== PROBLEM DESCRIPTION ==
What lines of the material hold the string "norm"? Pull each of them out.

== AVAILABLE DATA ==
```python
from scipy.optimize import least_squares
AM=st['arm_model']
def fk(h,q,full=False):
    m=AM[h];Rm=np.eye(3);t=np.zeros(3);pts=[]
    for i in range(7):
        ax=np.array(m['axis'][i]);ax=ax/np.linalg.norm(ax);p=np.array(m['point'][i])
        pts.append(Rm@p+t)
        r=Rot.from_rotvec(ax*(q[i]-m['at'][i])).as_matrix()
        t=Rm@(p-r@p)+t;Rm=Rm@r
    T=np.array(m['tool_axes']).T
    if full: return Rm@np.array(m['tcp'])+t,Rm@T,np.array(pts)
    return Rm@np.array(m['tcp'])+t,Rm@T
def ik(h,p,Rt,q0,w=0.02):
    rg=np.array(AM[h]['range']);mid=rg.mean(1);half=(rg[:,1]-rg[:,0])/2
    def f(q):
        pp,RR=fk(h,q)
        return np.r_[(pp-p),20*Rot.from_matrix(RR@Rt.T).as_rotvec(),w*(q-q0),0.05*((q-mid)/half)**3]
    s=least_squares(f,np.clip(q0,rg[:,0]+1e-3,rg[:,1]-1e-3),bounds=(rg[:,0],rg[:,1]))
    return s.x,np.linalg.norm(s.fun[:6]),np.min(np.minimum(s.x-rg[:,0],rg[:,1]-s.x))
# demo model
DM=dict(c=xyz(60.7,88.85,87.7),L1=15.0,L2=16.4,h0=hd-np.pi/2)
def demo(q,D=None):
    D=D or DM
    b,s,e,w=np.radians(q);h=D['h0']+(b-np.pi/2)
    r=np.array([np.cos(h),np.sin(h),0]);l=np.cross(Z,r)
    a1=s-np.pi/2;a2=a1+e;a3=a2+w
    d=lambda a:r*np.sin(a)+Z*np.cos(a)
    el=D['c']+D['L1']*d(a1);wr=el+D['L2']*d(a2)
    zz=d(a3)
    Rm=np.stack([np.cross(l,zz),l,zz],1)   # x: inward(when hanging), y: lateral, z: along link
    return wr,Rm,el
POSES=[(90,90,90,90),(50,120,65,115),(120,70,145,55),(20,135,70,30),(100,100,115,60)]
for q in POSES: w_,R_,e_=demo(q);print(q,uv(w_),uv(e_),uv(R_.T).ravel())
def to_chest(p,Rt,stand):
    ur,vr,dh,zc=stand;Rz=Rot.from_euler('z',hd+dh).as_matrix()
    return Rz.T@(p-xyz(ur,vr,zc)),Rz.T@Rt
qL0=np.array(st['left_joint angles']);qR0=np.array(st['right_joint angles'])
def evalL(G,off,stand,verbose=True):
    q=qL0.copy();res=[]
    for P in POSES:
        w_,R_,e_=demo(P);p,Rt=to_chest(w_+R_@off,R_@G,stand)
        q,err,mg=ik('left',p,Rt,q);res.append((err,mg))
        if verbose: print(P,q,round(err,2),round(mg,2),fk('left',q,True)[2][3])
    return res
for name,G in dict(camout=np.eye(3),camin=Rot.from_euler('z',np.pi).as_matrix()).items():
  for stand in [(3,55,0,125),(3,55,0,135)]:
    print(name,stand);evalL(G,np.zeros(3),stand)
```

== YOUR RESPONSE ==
        ax=np.array(m['axis'][i]);ax=ax/np.linalg.norm(ax);p=np.array(m['point'][i])
    return s.x,np.linalg.norm(s.fun[:6]),np.min(np.minimum(s.x-rg[:,0],rg[:,1]-s.x))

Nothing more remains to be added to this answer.